The Girl Who Soared Over Fairyland and Cut the Moon in Two by Catherynne M. Valente
I’ve been a big fan of Catherynne Valente’s first two FAIRYLAND books, each one full of more imagination than the entire oeuvre of some fantasy authors, to say nothing of the lushly vivid and starkly original language, the wry self-aware humor, and the sharp insights into the joys and pangs of growing up. And all of that returns in the third installment, The Girl Who Soared Over Fairyland and Cut the Moon in Two. But these elements didn’t quite gel in the same manner for me in this one and whole felt less than its parts, despite those parts often being quite wonderful in their own right.
This time around, September’s destination isn’t quite Fairyland, but as the title informs us, somewhat higher. Having followed a Model A out of our world, September eventually finds herself driving it (or is it driving her?) on the road to the moon. There she’ll reunite with her past pals Saturday the Marid and A-Through-L (Ell) the wyvern, meet the Great Whelk of the Moon (my absolute favorite character and scene in the book), confront a yeti, find (literally) her fate, learn the secret of tools, and have a host of other adventures big and small while meeting a host of other strangely fanciful creatures, both big and small.
September’s continued maturation over time remains a theme of the series here, as does the previously-raised idea of children being “heartless.” While the theme is obviously explored via September’s actions, it is also directly commented upon by the narrator who continues in the same wryly witty and knowingly poignant vein as in the prior two novels. There’s also it seems to me more than a bit of a nod to C.S. Lewis’ problematic treatment of Susan in his NARNIA novels, as September worries that her maturation will bar her from further adventures:
Maybe Fairyland does not want me because I have been trying so hard to be a grown-up person and behave in a grown-up fashion. Maybe Fairland is for children… Maybe I am getting too big — no, worse, maybe I am getting too usual to be allowed to go back.
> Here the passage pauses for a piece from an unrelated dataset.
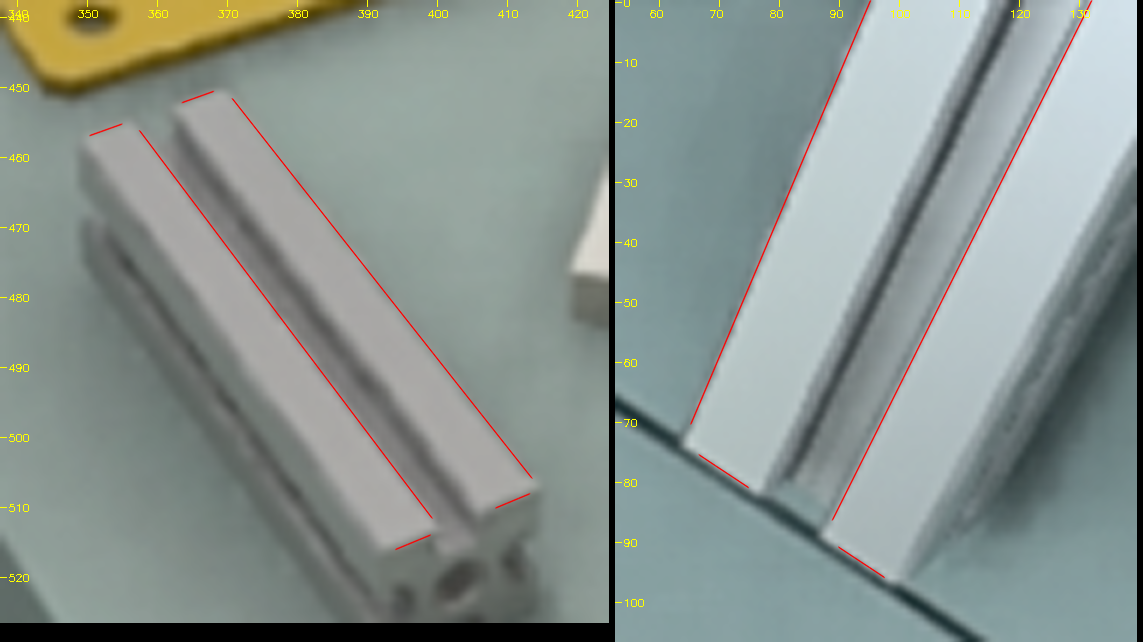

As always, there are layers within layers, metafictional aspects, nods to those with particular knowledge, and several beautiful set scenes of terrible wonder and beauty (the best kind of wonder and beauty is almost always terrible). And, as usual, Valente has no qualms about venturing into darker and sadder territory than most.
So what’s not to like then? Mostly what happened with The Girl Who Soared Over Fairyland was that issues that had been noticeable before struck me more sharply and fully. I mentioned in my review of the first one that I thought it had some problems with pacing and that I also didn’t feel particularly connected with the character and I had the same feelings here, but more so. The book felt slow in places and rushed in others, and I can’t say I ever felt fully engaged by September.
In my review of the second in the series, I mentioned how its episodic nature and wild catalog of invention sometimes led me to wish for more time spent with fewer inventions. Again, I felt this even more strongly here. Sometimes, even often, I wanted to just be where I was for a while before rushing off like (or with) the wind to the next adventure and new creature. And sometimes I wanted something to be just what it was rather than the starting point for a group of similes/metaphors or rather than have it be turned into some sort of alive or quasi-alive creature. Sometimes I wanted a desk to be a desk or a door to be a door just to have a moment’s breath. For the first time in these books, I felt the author’s presence (not the narrator’s, but the author’s) too clearly; for the first time I felt some of the wordplay seemed a bit forced.
While there is much to admire here, and much to revel in, it was a distant and cool sort of admiration for me. Certainly it’s a book I’d recommend, but I’d be lying if I didn’t say The Girl Who Soared Over Fairyland wasn’t a bit of a disappointment. I’m guessing, however, that will be a minority opinion.